TAIPEI (TVBS News) — Taiwan Semiconductor Manufacturing Company (TSMC, 台積電), the world's leading chipmaker, saw its shares plummet to NT$848 (about US$25.54) on Monday (April 7), fueling a steep 686.82-point decline in Taiwan's benchmark stock index. The semiconductor giant faced relentless selling pressure with over 110,000 shares queued for sale as panicked investors rushed for the exits. The dramatic sell-off slashed the company's market capitalization to NT$21.99 trillion (approximately US$662.35 billion), delivering a significant blow to Taiwan's technology-dominated market.
The market turmoil erupted in the wake of U.S. President Donald Trump's sweeping announcement of global tariffs, which sent shockwaves through international markets despite a temporary exemption for semiconductor products. TSMC faced particularly intense selling pressure as the Taiwanese stock market reopened following the four-day Tomb-Sweeping Day holiday, with investors responding to accumulated global market anxieties. This marks TSMC's second significant downturn since last August, with market analysts estimating that stabilizing the current selling pressure would require an injection of capital exceeding NT$100 billion (approximately US$3.01 billion) to restore investor confidence.

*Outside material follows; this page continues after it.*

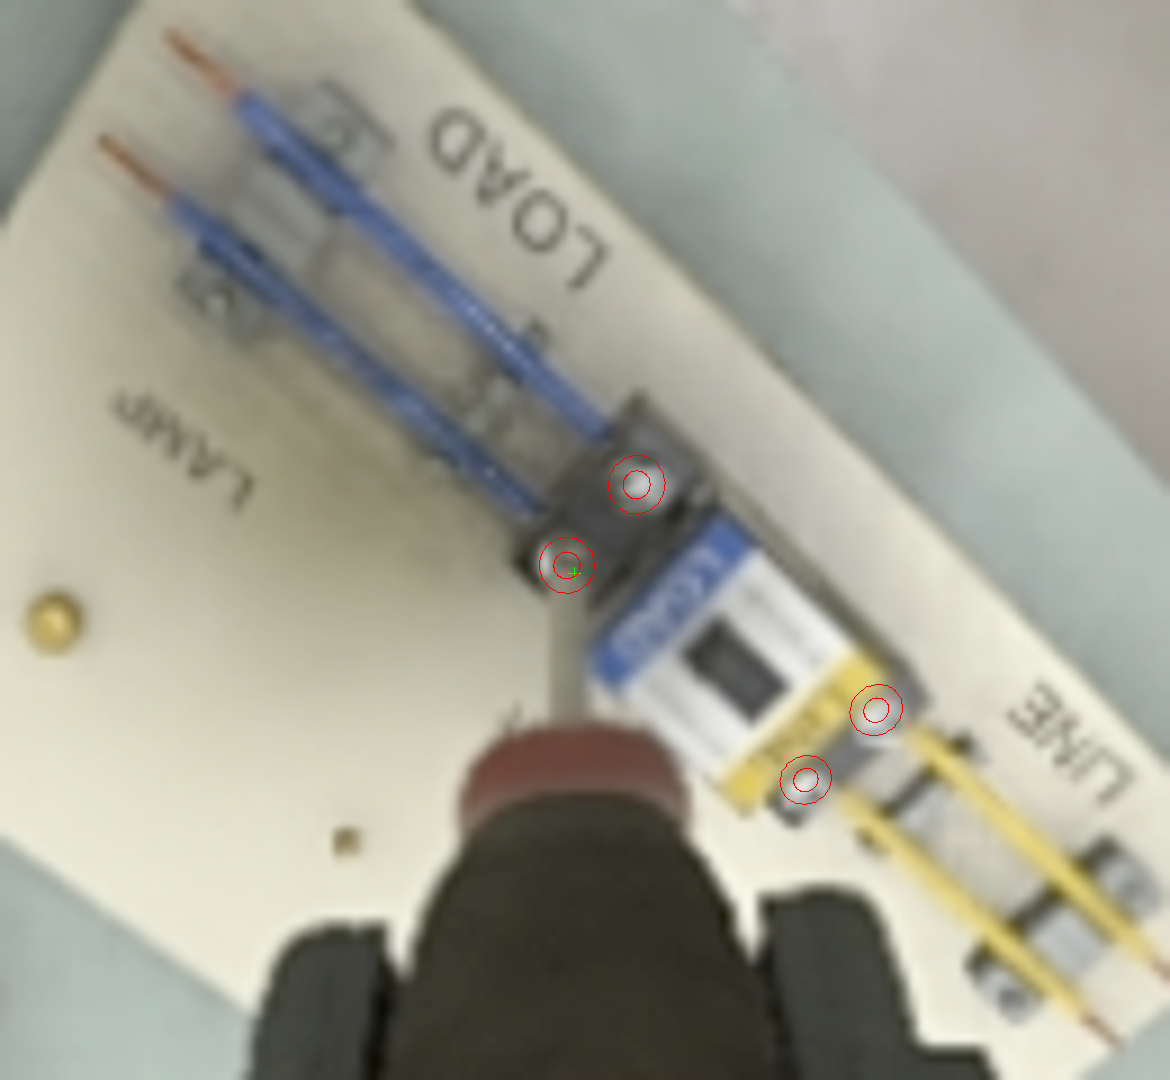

President Trump, addressing reporters aboard Air Force One on Sunday U.S. local time, insisted that the global market downturn was not his intended outcome, instead framing the economic turbulence as necessary short-term pain. "I don't want anything to go down. But sometimes you have to take medicine to fix something," he said, comparing the market reaction to a therapeutic intervention. Meanwhile, U.S. Commerce Secretary Howard Lutnick heightened industry anxieties by outlining plans to relocate semiconductor manufacturing from Taiwan to American soil, while ominously suggesting the possibility of future tariffs specifically targeting semiconductors—a move that has intensified tensions throughout the global technology supply chain.

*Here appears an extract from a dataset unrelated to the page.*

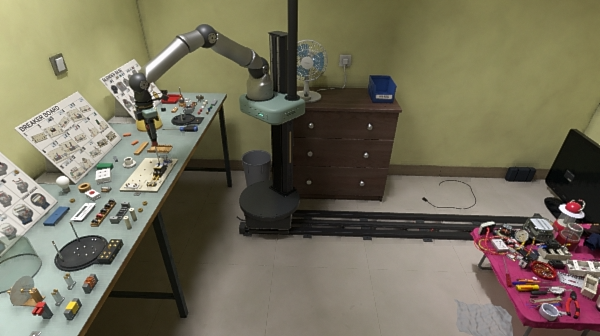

The semiconductor sector's vulnerability became starkly apparent last Friday when the Philadelphia Semiconductor Index plunged 7.6%, while TSMC's American Depositary Receipts (ADR) tumbled 6.7% on U.S. exchanges. These sharp single-day losses contributed to devastating weekly declines exceeding 16% for the semiconductor index and 11% for TSMC's ADRs. Adding to the uncertainty, industry rumors have intensified regarding a potential joint venture between TSMC and Intel to establish a new wafer fabrication facility on American soil. When questioned about these reports, TSMC carefully reaffirmed its commitment to Intel as a key client while conspicuously avoiding any direct comment on the joint venture speculation.